The PNE may be cancelled — but there's optimism your summer won't be
Decreasing case counts are important, but so is emerging data out of the U.K. and Israel
In the early days of the pandemic, the phrase "out of an abundance of caution" was often used as people accepted shutting down large parts of their lives.
That same philosophy is now guiding festivals figuring out their summer plans.
"An in-person traditional style fair … was simply not possible," said Laura Ballance, spokesperson for the PNE, which announced Wednesday it would be cancelled for 2021.
The annual date for the fair is about 100 days away — but Ballance said with Provincial Health Officer Dr. Bonnie Henry saying "big events" were "not likely" this year, the PNE made an early decision to pull the plug.
"You have a go, no-go moment in order to ramp up. We are at the time where we would need to start making commitments to suppliers and contractors."
The PNE's decision came a day after Bard on the Beach announced it would stick with digital-only offerings this summer as well.
But while large events where hundreds of people gather at once may need to be cancelled for a second summer, there's a number of emerging signals that things in B.C. might begin looking more "normal" over the next few months.

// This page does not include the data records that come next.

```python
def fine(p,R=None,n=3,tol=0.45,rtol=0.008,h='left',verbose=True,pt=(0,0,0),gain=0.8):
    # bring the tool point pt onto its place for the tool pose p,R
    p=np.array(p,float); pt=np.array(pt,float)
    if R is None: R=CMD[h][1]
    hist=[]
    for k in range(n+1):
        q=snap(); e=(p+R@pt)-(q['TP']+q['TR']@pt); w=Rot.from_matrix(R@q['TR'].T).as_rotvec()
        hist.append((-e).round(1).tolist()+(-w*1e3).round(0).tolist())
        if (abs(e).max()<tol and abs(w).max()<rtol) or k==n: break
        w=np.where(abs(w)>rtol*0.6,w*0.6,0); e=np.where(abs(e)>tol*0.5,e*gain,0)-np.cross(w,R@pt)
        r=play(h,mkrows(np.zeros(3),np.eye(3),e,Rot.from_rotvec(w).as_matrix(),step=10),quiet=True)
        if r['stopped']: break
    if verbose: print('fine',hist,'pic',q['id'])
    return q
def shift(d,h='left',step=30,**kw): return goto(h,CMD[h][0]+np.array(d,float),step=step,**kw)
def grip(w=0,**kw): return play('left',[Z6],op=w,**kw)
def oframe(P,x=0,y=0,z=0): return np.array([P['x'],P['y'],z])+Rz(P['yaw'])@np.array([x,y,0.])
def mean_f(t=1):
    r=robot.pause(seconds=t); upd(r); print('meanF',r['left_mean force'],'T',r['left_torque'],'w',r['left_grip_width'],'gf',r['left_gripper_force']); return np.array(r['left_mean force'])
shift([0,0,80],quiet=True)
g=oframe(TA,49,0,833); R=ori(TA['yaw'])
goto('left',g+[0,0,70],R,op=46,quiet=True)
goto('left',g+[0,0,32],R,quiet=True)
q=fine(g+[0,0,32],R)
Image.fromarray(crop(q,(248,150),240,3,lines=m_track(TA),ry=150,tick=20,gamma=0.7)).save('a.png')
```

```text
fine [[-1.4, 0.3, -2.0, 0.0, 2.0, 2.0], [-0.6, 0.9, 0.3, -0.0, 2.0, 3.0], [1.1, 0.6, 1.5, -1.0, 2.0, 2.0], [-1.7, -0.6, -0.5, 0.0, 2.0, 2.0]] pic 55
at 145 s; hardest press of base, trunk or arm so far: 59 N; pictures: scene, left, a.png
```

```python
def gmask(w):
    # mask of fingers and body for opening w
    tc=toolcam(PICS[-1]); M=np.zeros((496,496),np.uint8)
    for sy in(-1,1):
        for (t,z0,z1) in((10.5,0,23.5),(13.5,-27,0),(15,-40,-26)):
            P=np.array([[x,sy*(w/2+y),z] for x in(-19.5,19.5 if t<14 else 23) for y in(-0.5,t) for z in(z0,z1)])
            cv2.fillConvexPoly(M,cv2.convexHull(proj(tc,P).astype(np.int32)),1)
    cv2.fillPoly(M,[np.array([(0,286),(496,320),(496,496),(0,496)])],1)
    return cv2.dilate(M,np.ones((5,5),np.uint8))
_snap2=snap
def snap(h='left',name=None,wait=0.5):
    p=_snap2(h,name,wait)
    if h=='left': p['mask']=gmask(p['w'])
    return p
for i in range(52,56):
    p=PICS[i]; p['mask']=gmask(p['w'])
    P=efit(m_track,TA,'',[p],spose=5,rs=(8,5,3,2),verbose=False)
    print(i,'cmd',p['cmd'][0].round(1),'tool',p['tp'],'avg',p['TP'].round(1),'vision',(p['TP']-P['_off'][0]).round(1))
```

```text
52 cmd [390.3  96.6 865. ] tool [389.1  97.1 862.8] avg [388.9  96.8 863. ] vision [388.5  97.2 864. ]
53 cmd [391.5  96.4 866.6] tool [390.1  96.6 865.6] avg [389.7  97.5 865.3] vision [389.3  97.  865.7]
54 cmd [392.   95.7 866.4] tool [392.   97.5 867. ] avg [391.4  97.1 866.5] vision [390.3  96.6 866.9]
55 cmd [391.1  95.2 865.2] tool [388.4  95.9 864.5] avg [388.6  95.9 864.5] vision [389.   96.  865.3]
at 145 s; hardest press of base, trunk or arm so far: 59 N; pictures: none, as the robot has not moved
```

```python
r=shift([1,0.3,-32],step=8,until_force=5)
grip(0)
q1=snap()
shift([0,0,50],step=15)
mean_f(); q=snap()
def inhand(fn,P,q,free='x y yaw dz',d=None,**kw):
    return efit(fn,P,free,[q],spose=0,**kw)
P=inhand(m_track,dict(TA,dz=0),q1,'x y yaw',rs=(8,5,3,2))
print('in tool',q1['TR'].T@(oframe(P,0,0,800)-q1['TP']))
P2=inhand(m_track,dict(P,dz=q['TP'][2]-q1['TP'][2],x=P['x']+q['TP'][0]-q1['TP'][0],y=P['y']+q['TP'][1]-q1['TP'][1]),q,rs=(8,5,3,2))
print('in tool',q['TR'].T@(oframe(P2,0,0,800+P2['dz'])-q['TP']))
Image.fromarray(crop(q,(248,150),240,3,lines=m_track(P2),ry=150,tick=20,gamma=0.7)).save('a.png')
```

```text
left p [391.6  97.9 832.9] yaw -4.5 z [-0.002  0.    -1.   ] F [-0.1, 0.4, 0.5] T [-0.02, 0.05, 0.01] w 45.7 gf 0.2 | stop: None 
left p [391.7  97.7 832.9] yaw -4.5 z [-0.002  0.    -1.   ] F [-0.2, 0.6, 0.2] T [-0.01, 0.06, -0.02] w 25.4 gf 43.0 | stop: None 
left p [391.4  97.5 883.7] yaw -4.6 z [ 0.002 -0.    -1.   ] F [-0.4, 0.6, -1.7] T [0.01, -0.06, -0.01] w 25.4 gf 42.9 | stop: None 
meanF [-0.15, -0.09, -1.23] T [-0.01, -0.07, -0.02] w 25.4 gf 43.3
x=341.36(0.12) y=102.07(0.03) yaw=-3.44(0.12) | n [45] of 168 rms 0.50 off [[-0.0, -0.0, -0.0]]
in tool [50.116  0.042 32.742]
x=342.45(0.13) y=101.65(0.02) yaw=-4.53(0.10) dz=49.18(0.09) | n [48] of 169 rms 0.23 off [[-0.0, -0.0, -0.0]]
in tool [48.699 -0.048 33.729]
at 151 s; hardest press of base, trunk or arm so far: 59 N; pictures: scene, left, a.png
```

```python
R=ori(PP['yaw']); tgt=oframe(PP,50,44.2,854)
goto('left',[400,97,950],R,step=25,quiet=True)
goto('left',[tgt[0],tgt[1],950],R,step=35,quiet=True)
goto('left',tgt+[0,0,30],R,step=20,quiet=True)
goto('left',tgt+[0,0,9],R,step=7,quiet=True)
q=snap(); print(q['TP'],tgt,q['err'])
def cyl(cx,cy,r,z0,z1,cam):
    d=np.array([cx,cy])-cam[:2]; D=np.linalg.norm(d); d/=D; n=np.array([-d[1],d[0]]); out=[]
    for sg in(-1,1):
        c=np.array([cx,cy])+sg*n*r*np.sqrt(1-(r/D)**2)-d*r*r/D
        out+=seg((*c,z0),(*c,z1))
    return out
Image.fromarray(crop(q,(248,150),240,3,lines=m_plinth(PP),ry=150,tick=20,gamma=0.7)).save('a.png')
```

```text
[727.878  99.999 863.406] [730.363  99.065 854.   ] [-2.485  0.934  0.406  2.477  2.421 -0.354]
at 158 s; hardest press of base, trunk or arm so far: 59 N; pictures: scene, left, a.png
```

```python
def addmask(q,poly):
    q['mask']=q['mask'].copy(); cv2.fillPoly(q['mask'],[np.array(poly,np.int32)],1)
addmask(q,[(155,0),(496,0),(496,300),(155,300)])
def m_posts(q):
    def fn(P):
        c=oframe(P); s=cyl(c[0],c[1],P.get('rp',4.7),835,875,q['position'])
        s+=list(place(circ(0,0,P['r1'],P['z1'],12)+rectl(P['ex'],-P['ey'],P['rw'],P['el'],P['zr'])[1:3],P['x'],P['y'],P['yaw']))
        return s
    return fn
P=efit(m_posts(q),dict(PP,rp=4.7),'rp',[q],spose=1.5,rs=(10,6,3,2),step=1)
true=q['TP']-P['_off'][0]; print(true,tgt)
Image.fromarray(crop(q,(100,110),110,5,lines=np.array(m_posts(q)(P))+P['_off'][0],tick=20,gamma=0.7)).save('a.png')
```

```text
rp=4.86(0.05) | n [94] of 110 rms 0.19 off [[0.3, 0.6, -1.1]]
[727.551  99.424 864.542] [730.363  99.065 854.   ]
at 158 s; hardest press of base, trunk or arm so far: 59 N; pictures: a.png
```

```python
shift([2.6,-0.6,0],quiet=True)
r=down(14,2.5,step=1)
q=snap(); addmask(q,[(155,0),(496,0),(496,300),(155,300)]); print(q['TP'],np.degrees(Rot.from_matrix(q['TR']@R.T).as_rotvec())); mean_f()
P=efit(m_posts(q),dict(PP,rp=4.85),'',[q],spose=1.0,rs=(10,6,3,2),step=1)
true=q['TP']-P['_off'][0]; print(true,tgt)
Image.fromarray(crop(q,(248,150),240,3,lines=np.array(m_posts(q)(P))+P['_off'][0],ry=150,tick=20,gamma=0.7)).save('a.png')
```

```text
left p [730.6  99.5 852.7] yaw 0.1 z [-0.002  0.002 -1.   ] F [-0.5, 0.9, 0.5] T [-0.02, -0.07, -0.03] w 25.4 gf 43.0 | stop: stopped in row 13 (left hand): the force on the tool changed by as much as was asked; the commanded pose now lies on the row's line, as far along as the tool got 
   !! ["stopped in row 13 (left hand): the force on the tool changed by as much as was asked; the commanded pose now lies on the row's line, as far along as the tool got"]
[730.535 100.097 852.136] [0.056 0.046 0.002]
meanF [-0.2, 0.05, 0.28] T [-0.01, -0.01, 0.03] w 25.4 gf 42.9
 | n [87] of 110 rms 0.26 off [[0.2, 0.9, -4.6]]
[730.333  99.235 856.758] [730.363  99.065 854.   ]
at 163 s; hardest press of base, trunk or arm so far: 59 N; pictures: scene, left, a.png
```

"I do think the signs are good for August," said Sarah Otto, an evolutionary biologist at UBC.
Otto is part of the B.C. COVID 19 Modelling Group, a group of researchers from SFU and UBC who earlier this year warned hospitalizations and daily case numbers could explode in B.C. if further restrictions weren't imposed.
And while the province resisted implementing new restrictions for most of March — and paid the price with hospitalizations and active cases doubling in a matter of weeks — they eventually did put in new public health orders, and pandemic numbers have gone down rapidly ever since.
More specifically, active cases, the rolling average of new cases and people under active monitoring are all down by more than 30 per cent from their third wave peak, with no sign of slowing down.
But the second reason modellers see cause for optimism is witnessing what has happened in countries where the majority of the population has received a vaccine shot, a mark B.C. will likely pass at some point in late May.
Specifically, daily cases in Israel and the United Kingdom are down by more than 90 per cent since their peaks in January and have continued to go down even as restrictions have lifted.
"The signs are good," said Otto.
"Now mind you, they're not fully opened up, there are still a little bit of restrictions or layers of protection, and I think we're going to see that this summer too."
Turning point in July?
Both Otto and Daniel Coombs, another member of the modelling group that has helped the government with its projections, say there's a few things they will be watching for to see if B.C. can be in a similar situation come June and July.
One is whether any new variants emerge that are more resistant to vaccines than previous ones have been. Another is further data in more jurisdictions on the efficiency of one vaccine shot months after it's delivered.
If that provides good news, the biggest question becomes what percentage of British Columbians need at least one vaccine shot before restrictions can start to be lifted without a large risk of cases once again surging.
"Is it that 50, 60 per cent range?" said Coombs. "Add three weeks [for the vaccine to take effect] and that puts you somewhere in early July."
In other words, based on available evidence, it's possible that by the end of July case counts are low enough and enough people are vaccinated for summer activities to look very similar to previous years, so long as you aren't gathering with several hundred strangers.
It's nowhere near the level of certainty required for large organizations like the PNE to make plans, and both Coombs and Otto believe the government will err on the side of caution in lifting restrictions.
But it's more optimism than many have had in quite some time.
"Just get vaccinated when you have the chance," said Coombs. "It's just so critical at this point."